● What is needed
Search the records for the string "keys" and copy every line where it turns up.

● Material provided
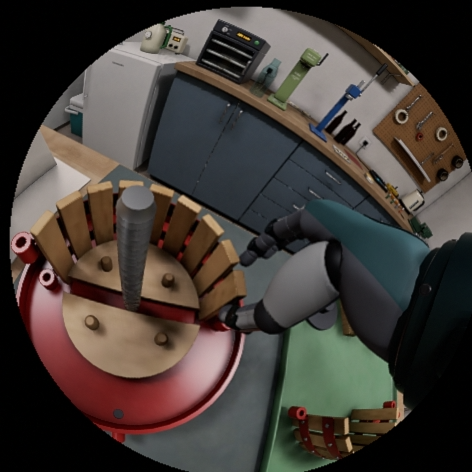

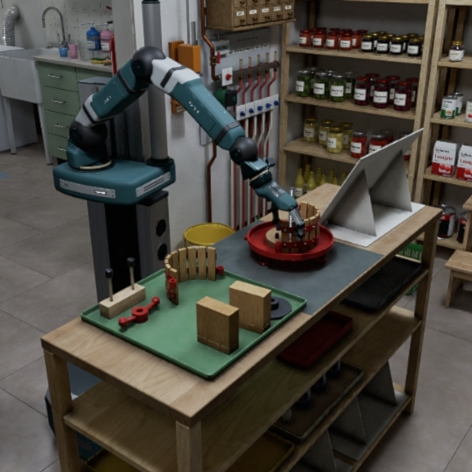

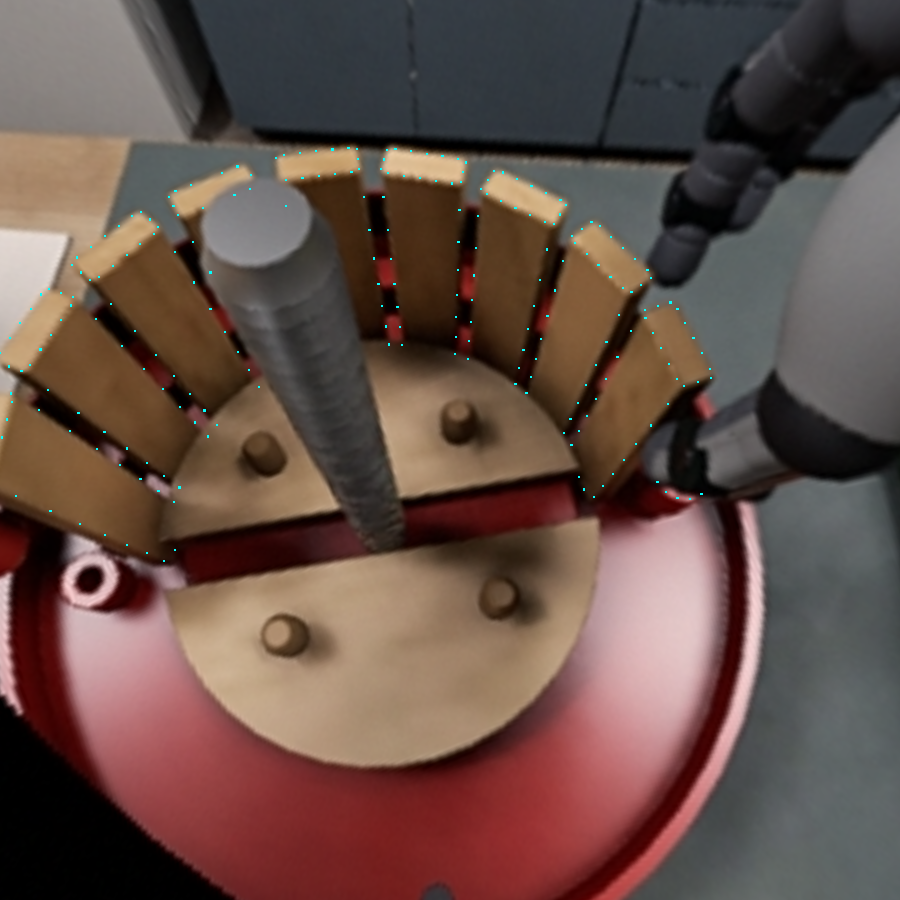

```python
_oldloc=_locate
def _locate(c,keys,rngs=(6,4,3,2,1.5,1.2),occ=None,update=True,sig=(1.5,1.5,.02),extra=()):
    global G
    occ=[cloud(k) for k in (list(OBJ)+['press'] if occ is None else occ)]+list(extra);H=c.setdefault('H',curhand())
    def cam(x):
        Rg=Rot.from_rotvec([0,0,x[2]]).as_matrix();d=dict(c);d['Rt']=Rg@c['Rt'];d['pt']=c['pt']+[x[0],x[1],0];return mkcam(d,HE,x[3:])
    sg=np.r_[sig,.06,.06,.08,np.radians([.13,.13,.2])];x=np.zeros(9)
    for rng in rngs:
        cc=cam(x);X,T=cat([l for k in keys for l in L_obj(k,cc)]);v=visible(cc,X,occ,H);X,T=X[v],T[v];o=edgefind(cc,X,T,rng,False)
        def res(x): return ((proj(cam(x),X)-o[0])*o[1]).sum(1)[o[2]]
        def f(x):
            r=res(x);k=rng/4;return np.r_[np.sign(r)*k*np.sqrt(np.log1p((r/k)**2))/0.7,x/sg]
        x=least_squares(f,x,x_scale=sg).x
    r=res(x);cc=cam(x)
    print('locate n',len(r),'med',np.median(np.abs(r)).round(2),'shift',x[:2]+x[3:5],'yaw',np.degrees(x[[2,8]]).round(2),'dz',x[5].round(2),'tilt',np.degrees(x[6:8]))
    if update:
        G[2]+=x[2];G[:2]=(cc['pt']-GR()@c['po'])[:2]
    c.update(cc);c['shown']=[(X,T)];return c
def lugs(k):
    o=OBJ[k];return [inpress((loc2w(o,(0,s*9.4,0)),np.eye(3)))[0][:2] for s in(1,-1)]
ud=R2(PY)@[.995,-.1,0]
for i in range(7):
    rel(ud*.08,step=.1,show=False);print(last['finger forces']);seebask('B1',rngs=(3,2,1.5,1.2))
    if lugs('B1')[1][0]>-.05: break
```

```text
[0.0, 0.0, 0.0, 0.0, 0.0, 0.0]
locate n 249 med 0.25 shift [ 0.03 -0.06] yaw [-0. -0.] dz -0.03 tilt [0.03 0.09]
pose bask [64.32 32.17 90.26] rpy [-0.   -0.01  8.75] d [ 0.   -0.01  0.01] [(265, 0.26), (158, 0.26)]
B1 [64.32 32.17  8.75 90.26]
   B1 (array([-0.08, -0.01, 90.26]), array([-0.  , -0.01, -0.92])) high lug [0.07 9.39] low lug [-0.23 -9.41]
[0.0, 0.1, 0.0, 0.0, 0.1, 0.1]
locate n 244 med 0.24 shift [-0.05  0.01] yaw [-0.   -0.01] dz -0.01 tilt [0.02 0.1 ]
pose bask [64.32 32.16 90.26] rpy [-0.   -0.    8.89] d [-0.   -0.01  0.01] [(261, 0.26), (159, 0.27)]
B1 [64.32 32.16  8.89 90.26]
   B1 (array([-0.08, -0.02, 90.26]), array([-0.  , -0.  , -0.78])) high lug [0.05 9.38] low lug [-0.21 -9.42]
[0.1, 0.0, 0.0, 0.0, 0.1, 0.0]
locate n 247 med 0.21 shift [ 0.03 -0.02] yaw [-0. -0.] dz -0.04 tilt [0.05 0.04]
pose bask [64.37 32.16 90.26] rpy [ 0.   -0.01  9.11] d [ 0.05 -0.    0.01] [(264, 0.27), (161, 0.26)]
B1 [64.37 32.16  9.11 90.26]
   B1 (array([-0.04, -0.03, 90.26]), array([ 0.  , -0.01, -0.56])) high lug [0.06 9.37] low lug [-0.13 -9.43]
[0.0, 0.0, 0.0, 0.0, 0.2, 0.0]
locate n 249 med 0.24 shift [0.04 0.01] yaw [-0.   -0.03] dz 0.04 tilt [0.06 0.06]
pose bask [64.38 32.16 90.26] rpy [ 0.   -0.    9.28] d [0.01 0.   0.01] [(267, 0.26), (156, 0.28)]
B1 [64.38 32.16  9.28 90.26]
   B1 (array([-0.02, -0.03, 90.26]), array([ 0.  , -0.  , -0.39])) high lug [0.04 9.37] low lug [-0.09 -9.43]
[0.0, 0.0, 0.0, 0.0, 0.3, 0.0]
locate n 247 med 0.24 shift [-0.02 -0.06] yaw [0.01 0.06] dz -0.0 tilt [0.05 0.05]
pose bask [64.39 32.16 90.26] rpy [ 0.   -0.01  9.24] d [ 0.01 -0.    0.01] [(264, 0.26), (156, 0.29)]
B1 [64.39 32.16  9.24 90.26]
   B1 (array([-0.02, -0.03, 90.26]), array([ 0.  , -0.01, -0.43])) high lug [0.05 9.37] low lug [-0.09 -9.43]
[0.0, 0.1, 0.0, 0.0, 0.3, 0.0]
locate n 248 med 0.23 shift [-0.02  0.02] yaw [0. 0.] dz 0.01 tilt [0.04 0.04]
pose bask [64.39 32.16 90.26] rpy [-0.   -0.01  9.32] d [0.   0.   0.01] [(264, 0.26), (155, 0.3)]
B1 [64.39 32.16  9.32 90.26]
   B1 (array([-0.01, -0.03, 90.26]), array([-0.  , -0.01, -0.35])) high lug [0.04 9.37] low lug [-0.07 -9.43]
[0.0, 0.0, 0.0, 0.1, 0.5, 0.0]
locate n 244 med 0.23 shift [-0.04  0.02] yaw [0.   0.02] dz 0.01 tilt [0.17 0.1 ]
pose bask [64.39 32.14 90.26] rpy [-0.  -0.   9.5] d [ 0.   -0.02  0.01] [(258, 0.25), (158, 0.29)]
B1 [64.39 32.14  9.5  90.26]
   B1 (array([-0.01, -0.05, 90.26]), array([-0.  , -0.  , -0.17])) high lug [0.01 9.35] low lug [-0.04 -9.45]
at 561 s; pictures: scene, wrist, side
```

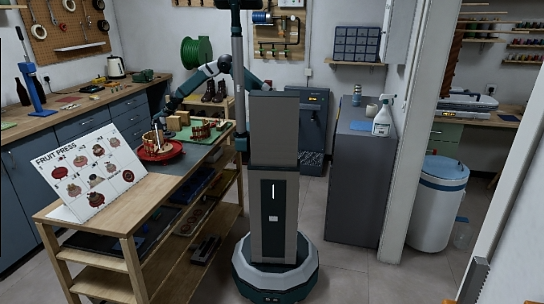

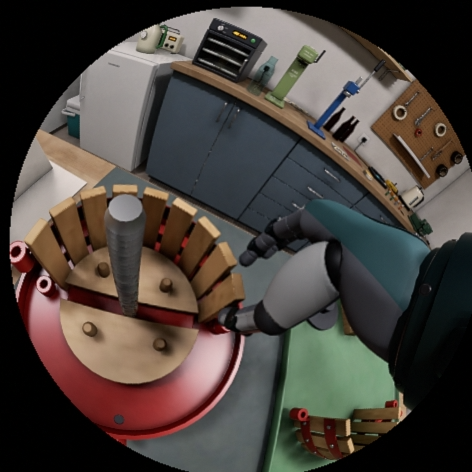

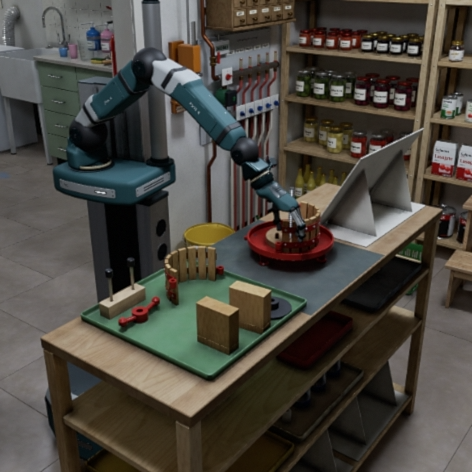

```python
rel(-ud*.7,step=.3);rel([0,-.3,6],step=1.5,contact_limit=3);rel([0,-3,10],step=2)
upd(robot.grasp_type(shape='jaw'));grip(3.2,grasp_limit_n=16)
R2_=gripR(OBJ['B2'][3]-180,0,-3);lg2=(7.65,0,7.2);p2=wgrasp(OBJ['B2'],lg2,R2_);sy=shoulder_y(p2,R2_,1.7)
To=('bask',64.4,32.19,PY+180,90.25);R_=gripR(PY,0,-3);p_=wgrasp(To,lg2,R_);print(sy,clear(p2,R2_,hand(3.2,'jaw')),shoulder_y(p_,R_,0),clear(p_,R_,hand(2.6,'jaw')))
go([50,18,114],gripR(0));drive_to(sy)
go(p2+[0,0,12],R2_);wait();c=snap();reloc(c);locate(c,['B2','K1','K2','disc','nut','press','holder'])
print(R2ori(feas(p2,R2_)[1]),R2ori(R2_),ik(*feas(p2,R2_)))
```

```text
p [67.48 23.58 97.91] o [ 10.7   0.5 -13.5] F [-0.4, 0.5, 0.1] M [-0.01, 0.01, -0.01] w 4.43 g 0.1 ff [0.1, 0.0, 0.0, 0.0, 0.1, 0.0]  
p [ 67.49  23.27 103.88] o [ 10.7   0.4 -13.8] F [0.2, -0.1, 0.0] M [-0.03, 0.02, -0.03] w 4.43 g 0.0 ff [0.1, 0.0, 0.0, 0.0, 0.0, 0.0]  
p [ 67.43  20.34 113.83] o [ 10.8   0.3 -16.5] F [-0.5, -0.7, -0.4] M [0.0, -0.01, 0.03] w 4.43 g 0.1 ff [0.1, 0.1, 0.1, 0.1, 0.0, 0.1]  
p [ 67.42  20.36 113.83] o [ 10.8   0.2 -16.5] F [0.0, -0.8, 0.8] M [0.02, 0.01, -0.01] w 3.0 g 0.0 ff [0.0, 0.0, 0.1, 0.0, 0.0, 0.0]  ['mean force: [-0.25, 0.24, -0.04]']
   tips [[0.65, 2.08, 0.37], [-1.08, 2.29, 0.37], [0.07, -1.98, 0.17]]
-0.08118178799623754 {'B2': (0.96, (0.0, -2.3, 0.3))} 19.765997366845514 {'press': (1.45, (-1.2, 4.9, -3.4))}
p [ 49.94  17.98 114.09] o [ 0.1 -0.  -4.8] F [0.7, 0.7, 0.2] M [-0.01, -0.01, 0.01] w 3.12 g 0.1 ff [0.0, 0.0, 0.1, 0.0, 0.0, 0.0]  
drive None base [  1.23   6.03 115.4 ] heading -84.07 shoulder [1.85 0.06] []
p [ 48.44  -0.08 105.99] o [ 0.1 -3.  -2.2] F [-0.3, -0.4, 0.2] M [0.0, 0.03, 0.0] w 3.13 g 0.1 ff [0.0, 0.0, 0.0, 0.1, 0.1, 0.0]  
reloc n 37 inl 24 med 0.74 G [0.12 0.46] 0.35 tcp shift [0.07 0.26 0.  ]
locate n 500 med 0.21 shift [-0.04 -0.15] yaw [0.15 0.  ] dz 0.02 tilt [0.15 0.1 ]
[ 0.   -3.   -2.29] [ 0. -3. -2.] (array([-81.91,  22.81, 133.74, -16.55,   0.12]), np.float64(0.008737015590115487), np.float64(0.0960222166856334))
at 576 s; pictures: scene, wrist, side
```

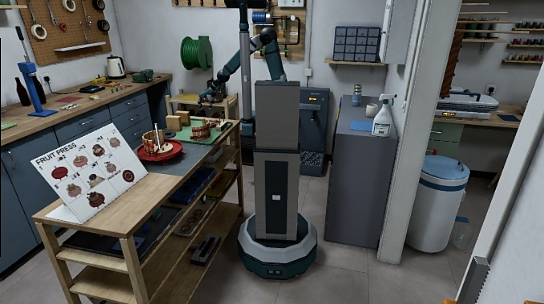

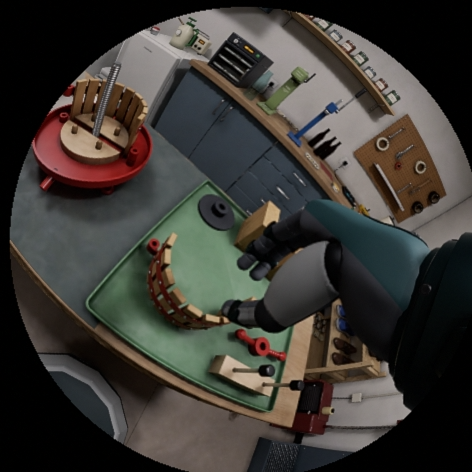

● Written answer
def _locate(c,keys,rngs=(6,4,3,2,1.5,1.2),occ=None,update=True,sig=(1.5,1.5,.02),extra=()):
        cc=cam(x);X,T=cat([l for k in keys for l in L_obj(k,cc)]);v=visible(cc,X,occ,H);X,T=X[v],T[v];o=edgefind(cc,X,T,rng,False)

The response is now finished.